Loss of major clients is a common cause of corporate insolvency, but a link between the two events can be hard to prove. Exactly that challenge was faced by a cable installation company that was already making substantial losses when it was dropped by its principal customer.

The client was claimed to have withdrawn its business as a result of the company having supplied it with defective or non-compliant cables. The company, which was said to have been previously successful, went into liquidation – with a deficiency of £2.4 million – soon after it was removed from the client’s list of approved tenderers.


The company’s rights were later assigned to another company, which launched proceedings claiming about £8 million in damages from the original supplier of the cables, alleging breach of contract, misrepresentation and deceit. The supplier, however, applied to strike out the latter two claims on the basis that they stood no real prospect of success.


The supplier submitted that the company was already in dire financial straits before the defective cabling issue arose and that there was no evidence of a causal link between that issue and the loss of the company’s client.
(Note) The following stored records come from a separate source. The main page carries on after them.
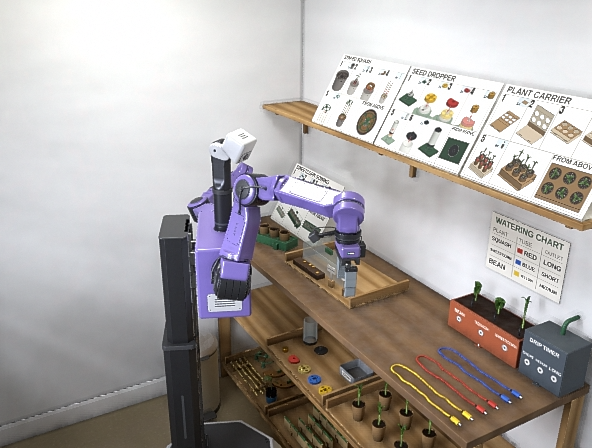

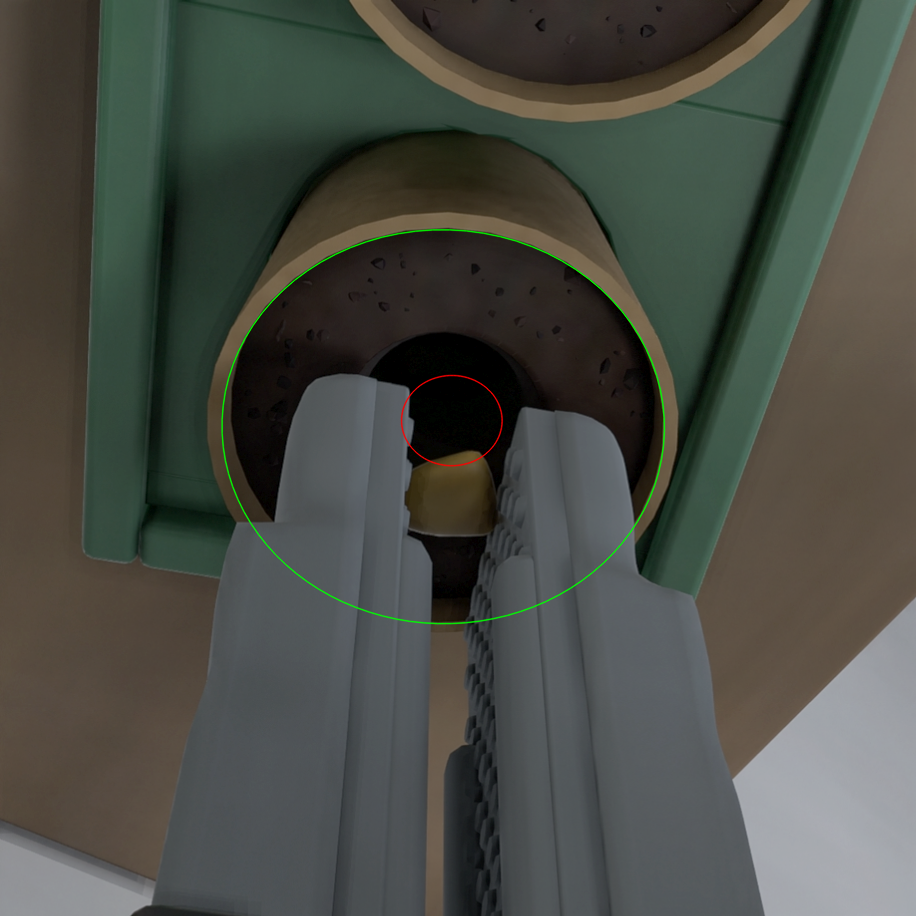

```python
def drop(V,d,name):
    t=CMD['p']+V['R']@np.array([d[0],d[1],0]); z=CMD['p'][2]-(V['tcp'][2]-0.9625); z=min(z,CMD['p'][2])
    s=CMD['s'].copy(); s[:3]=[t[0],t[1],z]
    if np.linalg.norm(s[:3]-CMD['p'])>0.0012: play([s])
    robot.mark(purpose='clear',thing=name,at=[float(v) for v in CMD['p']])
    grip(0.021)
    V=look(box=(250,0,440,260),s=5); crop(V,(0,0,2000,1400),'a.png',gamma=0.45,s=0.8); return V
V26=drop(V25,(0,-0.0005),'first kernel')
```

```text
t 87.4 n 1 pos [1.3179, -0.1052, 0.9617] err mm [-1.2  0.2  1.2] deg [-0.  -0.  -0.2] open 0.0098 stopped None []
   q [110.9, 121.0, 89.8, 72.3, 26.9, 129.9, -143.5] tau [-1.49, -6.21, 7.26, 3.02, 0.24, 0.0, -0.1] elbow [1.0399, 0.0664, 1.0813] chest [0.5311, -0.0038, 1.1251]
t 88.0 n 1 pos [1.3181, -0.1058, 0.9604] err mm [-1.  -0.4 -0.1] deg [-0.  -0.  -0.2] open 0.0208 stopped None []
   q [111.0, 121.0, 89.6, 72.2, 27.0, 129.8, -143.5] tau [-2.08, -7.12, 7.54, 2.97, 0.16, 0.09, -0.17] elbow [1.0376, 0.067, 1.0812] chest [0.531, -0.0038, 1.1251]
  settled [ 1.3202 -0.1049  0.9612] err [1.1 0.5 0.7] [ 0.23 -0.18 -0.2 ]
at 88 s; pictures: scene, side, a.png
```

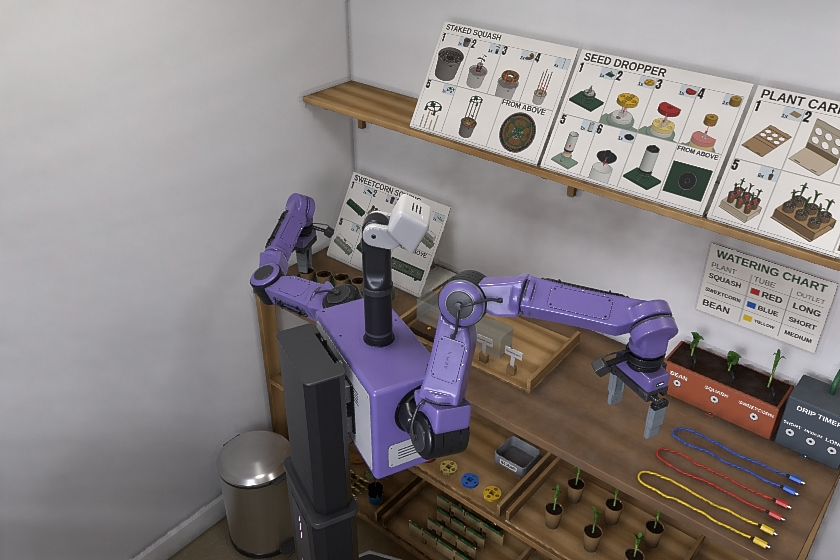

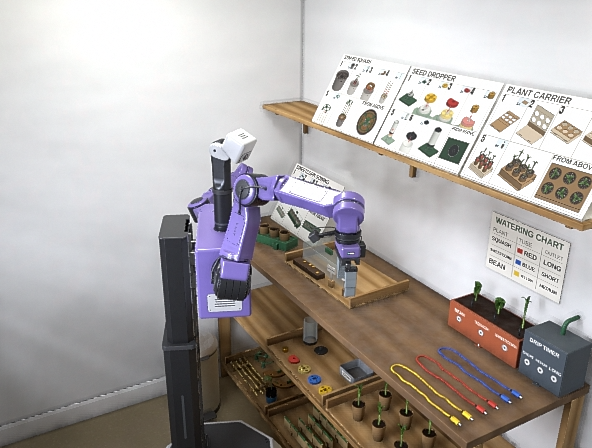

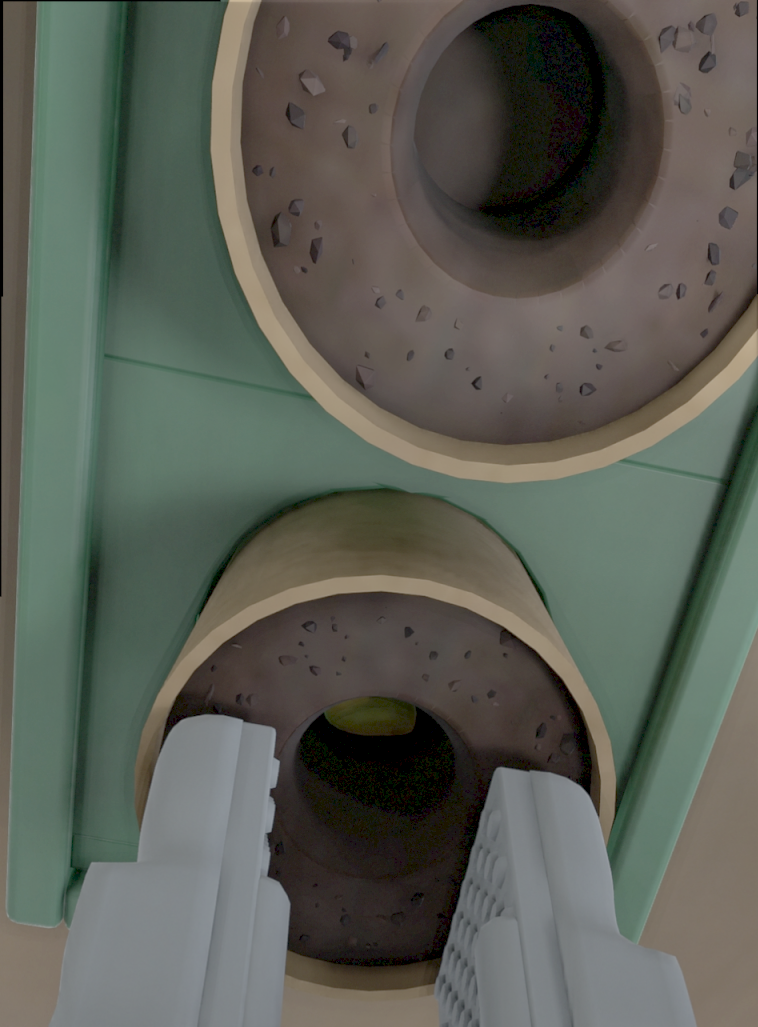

The company had sustained trading losses of almost £2.8 million in the two years before it went into liquidation and its insolvency was in any event said to have been inevitable.


Ruling on the matter, the High Court noted that the assignee faced real difficulties in establishing the required link. Given the company’s pre-existing financial difficulties, the amount of damages claimed also appeared excessive. In dismissing the strike-out application, however, the Court found that the assignee had a real, as opposed to fanciful, prospect of succeeding in the claim. The issues could only be resolved on consideration of full evidence and the entirety of the assignee’s claim would therefore proceed to trial.